Since then, officials have refused to disclose the source, composition and quality of the drugs despite public and media requests. The issue has come up in other states as prison officials have refused to release information about execution protocols.
"By protecting the identity of its commercial drug suppliers, the ADC is intentionally thwarting the right of interested parties to engage in constitutionally protected activity, as well as the First Amendment right of plaintiffs to report on the identity and qualifications of drug suppliers, to report on the quality and efficacy of the drugs used, or to report on deviations from the intended protocol," the lawsuit states.
Redaction of the Week: Courtesy of Lee Fang, a Comcast exec congratulating FCC Chairman Tom Wheeler.
Documents of Note
- Thirteen states refuse to release data to MuckRock on Pentagon equipment transfers to local police. "But the Louisiana Federal Property Assistance Agency of Louisiana insisted that fulfilling the same request would involve printing approximately 20,000 pages of paper files at a cost of $5,000."
- ACLU files FOIA request for unreleased DHS privacy report on laptop searches at the border.
- AP president Gary Pruitt sends letter to Attorney General Holder and FBI director demanding FBI never impersonate reporter again. "In stealing our identity, the FBI tarnishes that reputation, belittles the value of the free press rights enshrined in our Constitution and endangers AP journalists and other newsgatherers around the world," he wrote. "This deception corrodes the most fundamental tenet of a free press - our independence from government control and corollary responsibility to hold government accountable."

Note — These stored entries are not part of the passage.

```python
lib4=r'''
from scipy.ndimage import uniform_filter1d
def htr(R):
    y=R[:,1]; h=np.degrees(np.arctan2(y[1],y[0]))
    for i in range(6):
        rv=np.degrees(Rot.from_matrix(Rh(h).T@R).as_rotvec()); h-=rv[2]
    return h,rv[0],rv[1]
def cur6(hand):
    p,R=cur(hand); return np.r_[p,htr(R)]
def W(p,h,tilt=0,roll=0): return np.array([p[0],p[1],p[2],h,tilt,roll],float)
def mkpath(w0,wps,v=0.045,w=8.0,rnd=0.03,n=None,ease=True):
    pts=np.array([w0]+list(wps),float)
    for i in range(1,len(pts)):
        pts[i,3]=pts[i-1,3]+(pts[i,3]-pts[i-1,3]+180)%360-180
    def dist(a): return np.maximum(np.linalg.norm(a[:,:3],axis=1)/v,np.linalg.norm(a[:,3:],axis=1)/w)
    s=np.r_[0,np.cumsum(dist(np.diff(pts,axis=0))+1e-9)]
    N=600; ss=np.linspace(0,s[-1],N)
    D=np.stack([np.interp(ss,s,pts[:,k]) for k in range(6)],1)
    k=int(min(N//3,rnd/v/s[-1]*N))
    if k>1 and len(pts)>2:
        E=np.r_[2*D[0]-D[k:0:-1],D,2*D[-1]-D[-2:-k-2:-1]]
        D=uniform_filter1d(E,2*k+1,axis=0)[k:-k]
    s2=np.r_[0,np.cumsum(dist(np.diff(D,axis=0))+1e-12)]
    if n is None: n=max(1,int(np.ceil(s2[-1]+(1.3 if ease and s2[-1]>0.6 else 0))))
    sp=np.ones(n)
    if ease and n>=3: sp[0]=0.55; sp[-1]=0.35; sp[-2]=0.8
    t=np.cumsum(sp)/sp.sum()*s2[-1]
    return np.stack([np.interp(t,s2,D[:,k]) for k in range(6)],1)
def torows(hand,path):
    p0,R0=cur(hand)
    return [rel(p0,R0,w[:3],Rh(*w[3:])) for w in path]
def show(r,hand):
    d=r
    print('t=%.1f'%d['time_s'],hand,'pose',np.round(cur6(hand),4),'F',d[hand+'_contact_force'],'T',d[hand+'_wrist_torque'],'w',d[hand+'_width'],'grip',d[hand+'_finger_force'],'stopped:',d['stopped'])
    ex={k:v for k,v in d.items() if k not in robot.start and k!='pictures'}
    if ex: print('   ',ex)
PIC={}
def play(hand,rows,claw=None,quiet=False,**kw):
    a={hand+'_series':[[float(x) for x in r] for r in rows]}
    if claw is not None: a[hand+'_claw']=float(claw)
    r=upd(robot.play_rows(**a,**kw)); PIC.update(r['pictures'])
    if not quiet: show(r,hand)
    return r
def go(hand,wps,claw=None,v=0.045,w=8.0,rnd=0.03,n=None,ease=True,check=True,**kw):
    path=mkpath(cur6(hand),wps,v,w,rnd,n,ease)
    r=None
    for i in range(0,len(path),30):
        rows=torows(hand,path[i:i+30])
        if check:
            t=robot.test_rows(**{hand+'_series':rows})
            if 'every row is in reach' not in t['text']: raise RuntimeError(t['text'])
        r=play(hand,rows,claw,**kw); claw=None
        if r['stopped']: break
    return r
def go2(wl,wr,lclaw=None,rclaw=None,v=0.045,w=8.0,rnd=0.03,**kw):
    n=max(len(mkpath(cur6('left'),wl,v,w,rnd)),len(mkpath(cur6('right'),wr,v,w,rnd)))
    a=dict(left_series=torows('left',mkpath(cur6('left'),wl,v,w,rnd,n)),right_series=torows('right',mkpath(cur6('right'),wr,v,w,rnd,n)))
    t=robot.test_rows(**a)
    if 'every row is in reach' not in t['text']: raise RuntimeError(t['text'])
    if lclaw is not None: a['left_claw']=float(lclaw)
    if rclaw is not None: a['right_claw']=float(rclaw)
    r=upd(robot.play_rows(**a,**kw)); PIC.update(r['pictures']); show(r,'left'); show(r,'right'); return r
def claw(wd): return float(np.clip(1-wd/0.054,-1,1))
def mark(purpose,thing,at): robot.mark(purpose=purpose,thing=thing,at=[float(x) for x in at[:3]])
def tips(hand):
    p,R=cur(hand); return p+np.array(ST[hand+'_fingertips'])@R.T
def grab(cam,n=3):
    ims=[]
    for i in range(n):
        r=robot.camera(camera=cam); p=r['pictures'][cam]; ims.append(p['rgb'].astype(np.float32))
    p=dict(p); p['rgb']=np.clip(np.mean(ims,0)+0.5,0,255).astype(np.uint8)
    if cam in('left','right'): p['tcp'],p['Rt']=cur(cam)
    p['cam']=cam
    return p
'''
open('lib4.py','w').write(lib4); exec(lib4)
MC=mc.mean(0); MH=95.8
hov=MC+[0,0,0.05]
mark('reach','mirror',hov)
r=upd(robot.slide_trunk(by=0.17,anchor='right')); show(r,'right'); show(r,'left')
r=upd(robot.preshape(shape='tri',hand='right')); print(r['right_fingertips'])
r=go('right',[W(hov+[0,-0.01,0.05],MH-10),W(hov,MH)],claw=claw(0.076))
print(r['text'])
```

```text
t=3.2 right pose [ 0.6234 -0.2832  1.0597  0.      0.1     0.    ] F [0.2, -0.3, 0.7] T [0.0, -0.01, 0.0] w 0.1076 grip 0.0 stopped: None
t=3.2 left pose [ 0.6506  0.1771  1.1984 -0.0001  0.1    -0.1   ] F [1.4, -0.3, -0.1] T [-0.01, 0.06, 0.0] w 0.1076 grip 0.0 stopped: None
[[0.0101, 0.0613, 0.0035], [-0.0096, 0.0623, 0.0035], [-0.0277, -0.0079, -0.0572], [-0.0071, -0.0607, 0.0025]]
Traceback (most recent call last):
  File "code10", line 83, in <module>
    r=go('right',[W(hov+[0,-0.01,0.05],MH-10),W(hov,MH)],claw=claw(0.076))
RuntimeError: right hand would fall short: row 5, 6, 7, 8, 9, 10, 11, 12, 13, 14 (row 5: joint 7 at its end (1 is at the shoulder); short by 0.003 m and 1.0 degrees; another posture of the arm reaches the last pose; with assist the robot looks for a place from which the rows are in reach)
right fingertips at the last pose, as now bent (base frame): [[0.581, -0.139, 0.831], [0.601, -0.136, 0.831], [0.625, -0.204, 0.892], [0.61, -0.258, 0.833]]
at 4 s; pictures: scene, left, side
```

- Freedom of the Press Foundation has video up of last week's conference on journalism and encryption.
- Sunlight Foundation's "Today in OpenGov" roundup is now available as a morning newsletter.
"We had a good laugh about it. The cable companies... not so much." Over at The Verge, Colin Lecher put in a FOIA request for internal FCC emails about John Oliver's segment on net neutrality. The results are pretty great.
STATE NEWS
- Good actor: In response to lawsuit, University of Oklahoma president orders parking tickets made public. " For more than four years, OU officials had denied access to the parking tickets issued to students, calling them confidential education records under the federal Family Educational Rights and Privacy Act, or FERPA."
- Bad actor: University of Iowa rejects records request for communications re: fired coach, citing FERPA.
Congrats to Barbara Brown, winner of the Virginia Coalition for Open Government's citizen award.